10 Ways to Help a Loved One Expressing a Mental Health Struggle
I have lost track of the number of times I have been told by people to “just think positively,” or “don’t be anxious, there is nothing to feel anxious about.” Each time this is said to me, I am screaming on the inside: “Well, thank you for that. I don’t know why I haven’t thought of these solutions before. I mean, honestly; years of having these feelings and not once have I thought to try the technique of ‘positive thinking.’ Next, you are going to tell me to try a coloring book.”
(Side note: Coloring books are great for some people. Me? Not so much).
If you have never felt depressed or anxious, you might think I am being dramatic. A lot of people think that mental illness is a “state of mind,” and to get out of this state the best thing to do is, “just get over it, move on, be positive, harden up.” This couldn’t be further from the truth.

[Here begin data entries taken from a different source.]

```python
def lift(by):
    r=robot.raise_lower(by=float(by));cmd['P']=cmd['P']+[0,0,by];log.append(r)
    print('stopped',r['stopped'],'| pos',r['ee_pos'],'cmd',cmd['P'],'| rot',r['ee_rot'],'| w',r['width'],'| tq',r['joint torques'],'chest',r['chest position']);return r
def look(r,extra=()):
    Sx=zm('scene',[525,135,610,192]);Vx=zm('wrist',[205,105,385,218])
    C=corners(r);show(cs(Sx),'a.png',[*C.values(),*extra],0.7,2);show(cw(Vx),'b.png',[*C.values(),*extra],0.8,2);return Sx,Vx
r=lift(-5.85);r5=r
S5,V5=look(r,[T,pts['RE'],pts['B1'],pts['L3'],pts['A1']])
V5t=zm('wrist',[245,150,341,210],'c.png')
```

I don’t think we can really blame people for having this opinion. This has been the wider view of society for generations now. Forty years ago, the chance of having an open and honest conversation about one’s feelings or problems was unheard of. Slowly but surely, this is changing.
The topic of mental health is hard to tackle for well-informed people, let alone someone that has never experienced these feelings, thoughts and battles before. So, what is thing right thing to do or say when someone is expressing their struggles?
Here are some to-dos and what not-to-dos…
1. Do not say “everything happens for a reason.”
I am a massive believer in this, but when someone is in the depths of a mental health crisis, telling them this is like a slap in the face.
2. Help them set small, manageable goals.
Going to the gym at 5:30 in the morning is not a manageable goal. Getting out of bed for an hour is.
3. Offer to take them places.
When I was super depressed (understatement of the year), showering was an effort, let alone getting out of the house. If your loved one needs to go somewhere (doctors, psychologist, the grocery store), offer to take them. Keeping human connection is so bloody important.
4. Give them space.
There is a fine line between being there for someone and them feeling like they are being babysat. Try your best to work out what that line is. For me, it was having someone in the house but not in the same room all the time.
5. Don’t ask questions like, “how are you feeling?”
Often the person can’t that work out in their own head, let alone voice out loud an actual human emotion. Try saying something like: “From one to 10, where are you at today?”
6. Don’t tell them to be grateful.
Saying things such as, “just be grateful for what you have,” is so infuriating. If being grateful could fix mental illness, it would have by now.
7. Admit when you aren’t sure how to help them.
“I don’t really know what to do, I think we should make a doctor’s appointment.” Most of the time, they won’t want to go; they will think this feeling is all in their head and they are being “stupid.” Reassure them it isn’t and you will be there for them every step of the way.
8. Silence is your friend.
Filling the silence is not always necessary. Sometimes just sitting next to the person is all they need. When you feel like speaking, saying something like “I love you” or “I am here for you” or “I believe in you” is really all someone needs to hear.
9. Work out a code.
Mum and I send each other emojis. Sunflower is code for “OK.” Thumbs down is “not so OK.” It’s simple and not invasive; you can go from there.
10. Offer to exercise with them.
Exercise is the most underrated form of therapy, in my opinion. I don’t mean joining a boot camp or hiking a mountain. I mean walking around the block, or down the beach. Any form of movement is a positive one.
These are things that have helped and continue to help me. I hope they help your loved one too.